Super game, Super Cold, Super Bowl

By UT San Diego 12:36 p.m.Feb. 1, 2014

It's the quintessential American holiday where families and friends gather and large amounts of food are consumed. No, it' not Thanksgiving Day, it's Super Sunday.

On this frigid evening in East Rutherford, N.J., the Denver Broncos and Seattle Seahawks meet to decide football supremacy: the leagues top offense vs. the leagues top defense; the No. 1-seeded team in the AFC vs. the No. 1-seeded team in the NFC; The Mile High city vs. The Emerald City.
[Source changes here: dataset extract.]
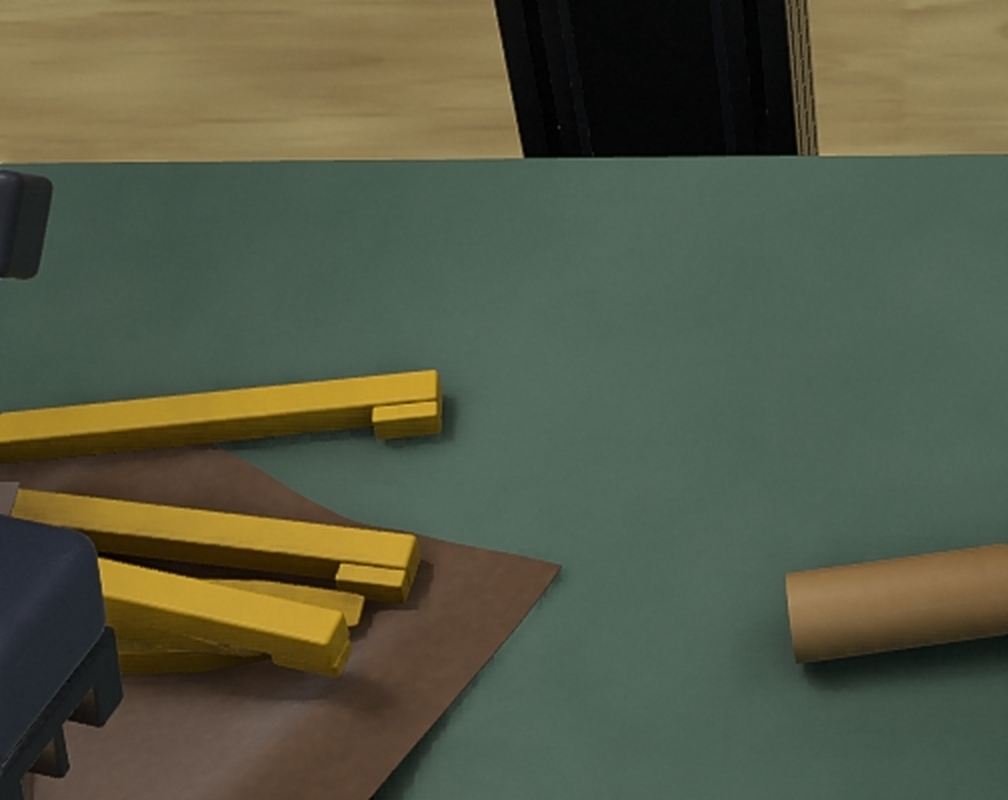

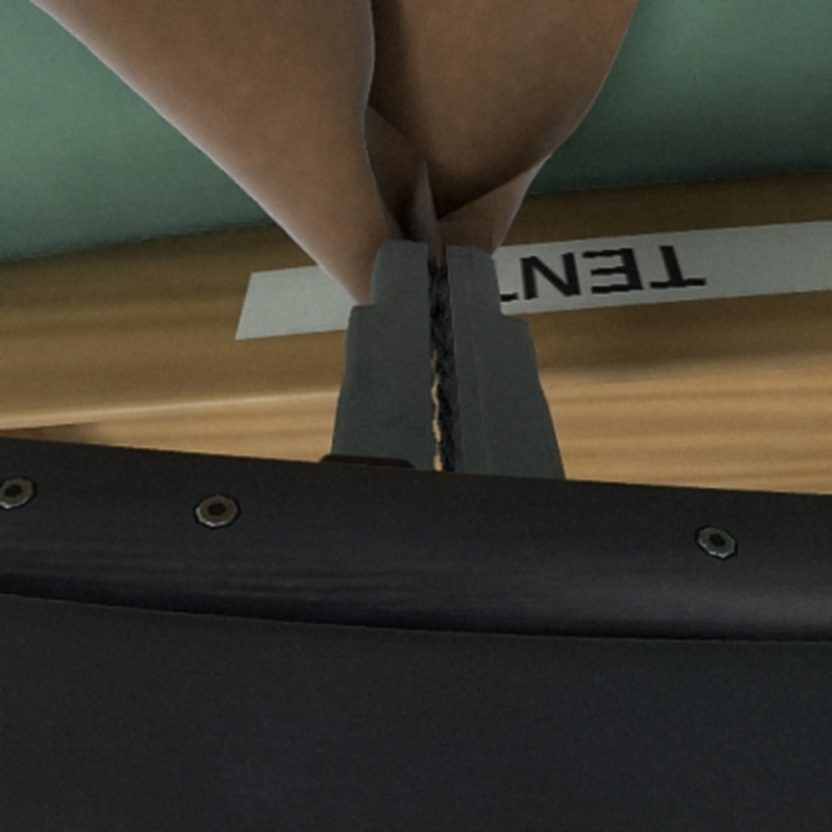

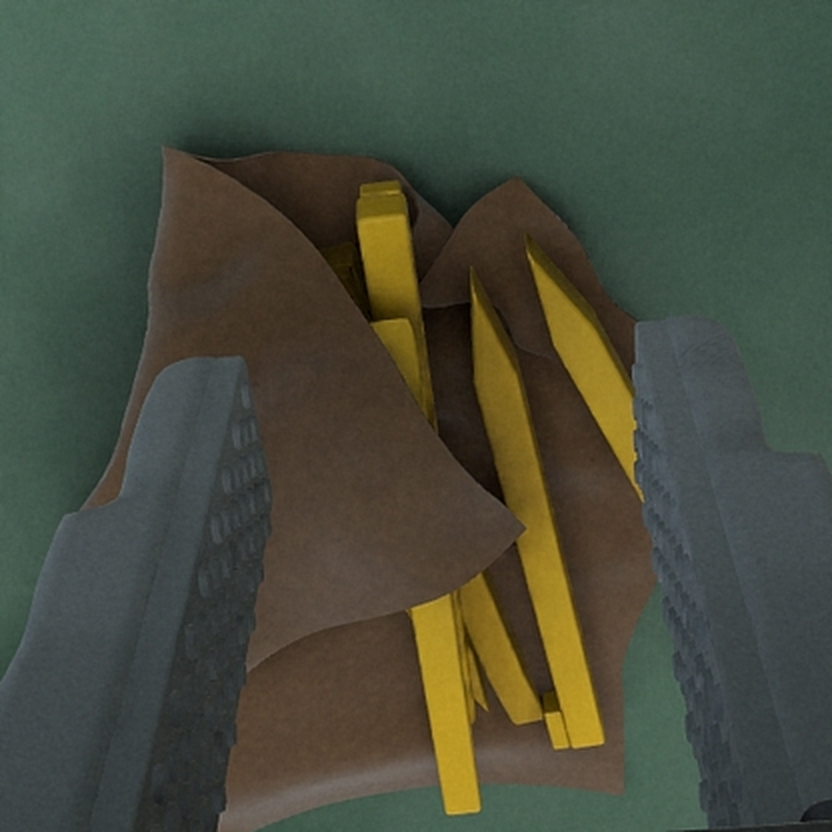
But before gathering with cohorts around that new, 55-inch Vizio, you may want to brush up on some Super Bowl trivia. Here are a few tidbits that will get the conversation started as you contemplate whose idea it was to play this thing outside in a cold-weather city anyway.

This Jan. 23, 1984, file photo, shows the Apple Macintosh that was unveiled in Cupertino, Calif. (AP Photo/File)

Do Super Bowl commercials matter? Thirty years ago, Apple introduced it's Macintosh computer during the third quarter of Super Bowl XVIII. In November, Forbes listed Apple as the world's most valued brand at $104.4 billion.

While today's game is expected to break the record, the coldest Super Bowl game was played at Tulane Stadium (SB VI) where the temperature on the field at kickoff was 39 degrees. The warmest was in Los Angeles' Coliseum (SB VII) where the thermometer reached 84 degrees at kickoff.

Honorable mention goes to San Diego's Super Bowl XXXVII - 81

Golden Chopsticks' chicken wings.

Proclaiming the "Great Wing Shortage" of 2013 over, the National Chicken Council says that 1.25 billion chicken wings will be consumed during Super Bowl XLVIII.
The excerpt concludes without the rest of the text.